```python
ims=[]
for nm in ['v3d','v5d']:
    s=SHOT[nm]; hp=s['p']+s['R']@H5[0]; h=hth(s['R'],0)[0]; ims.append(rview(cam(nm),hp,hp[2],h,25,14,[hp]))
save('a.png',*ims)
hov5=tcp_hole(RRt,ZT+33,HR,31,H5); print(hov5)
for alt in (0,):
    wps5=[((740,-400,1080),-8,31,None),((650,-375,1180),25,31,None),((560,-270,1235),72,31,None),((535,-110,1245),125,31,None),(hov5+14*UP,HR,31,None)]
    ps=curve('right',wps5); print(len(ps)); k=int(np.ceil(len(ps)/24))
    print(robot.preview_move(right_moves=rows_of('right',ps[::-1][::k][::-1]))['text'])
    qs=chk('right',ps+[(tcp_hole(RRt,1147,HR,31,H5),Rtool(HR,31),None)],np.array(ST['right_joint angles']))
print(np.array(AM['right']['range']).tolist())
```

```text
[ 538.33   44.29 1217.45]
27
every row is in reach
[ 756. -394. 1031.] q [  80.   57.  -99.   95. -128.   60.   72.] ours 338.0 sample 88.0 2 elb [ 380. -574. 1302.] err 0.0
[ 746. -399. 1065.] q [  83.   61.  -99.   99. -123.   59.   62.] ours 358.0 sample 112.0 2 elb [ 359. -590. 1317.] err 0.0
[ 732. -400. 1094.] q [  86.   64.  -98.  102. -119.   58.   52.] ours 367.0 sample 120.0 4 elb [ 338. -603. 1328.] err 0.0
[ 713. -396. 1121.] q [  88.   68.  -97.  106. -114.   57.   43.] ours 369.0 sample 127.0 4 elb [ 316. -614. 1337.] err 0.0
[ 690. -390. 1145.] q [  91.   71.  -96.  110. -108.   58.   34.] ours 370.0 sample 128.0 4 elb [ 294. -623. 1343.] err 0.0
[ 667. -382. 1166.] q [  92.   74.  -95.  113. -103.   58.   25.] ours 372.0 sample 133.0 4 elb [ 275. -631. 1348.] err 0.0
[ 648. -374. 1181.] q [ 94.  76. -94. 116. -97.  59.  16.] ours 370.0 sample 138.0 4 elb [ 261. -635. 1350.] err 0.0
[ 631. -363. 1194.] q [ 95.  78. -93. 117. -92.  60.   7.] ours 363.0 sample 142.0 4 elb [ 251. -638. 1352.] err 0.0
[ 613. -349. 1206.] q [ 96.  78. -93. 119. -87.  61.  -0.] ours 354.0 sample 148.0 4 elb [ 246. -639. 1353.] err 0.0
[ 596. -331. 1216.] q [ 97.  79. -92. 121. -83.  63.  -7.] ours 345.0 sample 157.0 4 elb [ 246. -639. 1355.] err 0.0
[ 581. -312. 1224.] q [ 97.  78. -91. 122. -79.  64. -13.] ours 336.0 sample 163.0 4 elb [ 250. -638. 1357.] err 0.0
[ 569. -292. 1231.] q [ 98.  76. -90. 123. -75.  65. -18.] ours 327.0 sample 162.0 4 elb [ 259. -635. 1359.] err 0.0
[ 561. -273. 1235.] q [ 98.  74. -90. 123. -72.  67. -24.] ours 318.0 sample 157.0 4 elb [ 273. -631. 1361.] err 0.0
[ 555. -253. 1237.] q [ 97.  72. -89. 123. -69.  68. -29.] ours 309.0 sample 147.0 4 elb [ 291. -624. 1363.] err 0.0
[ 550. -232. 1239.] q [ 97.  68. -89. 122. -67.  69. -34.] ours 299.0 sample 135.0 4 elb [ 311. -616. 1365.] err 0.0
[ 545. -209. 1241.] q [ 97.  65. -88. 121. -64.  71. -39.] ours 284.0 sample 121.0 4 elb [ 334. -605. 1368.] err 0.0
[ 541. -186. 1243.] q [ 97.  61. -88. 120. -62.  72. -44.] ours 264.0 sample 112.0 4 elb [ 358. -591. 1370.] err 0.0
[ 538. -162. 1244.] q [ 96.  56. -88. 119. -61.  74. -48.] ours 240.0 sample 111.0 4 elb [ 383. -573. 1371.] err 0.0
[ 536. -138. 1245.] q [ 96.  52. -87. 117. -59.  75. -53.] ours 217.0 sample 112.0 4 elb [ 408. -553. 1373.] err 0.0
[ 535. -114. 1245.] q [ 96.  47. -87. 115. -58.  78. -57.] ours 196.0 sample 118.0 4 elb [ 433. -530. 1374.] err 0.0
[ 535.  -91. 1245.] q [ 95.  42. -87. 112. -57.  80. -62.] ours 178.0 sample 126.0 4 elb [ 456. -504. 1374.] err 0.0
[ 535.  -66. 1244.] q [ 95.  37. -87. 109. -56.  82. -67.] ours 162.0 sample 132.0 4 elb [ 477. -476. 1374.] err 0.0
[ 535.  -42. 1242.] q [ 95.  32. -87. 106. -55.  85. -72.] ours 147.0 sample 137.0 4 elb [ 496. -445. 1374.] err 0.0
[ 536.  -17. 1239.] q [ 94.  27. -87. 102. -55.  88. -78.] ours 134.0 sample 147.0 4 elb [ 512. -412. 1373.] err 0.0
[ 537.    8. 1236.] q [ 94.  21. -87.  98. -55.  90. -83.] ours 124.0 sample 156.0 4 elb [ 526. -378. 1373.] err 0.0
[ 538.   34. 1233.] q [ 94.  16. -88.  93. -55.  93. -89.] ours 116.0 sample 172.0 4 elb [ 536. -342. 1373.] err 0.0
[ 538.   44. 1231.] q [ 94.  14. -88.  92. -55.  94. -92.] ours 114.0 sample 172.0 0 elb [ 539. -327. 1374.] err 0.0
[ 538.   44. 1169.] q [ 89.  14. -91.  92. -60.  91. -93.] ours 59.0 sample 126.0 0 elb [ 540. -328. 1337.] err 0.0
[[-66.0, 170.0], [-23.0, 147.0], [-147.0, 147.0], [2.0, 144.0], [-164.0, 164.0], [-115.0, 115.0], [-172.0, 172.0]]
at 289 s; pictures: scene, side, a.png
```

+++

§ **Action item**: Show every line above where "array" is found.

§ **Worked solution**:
    qs=chk('right',ps+[(tcp_hole(RRt,1147,HR,31,H5),Rtool(HR,31),None)],np.array(ST['right_joint angles']))
print(np.array(AM['right']['range']).tolist())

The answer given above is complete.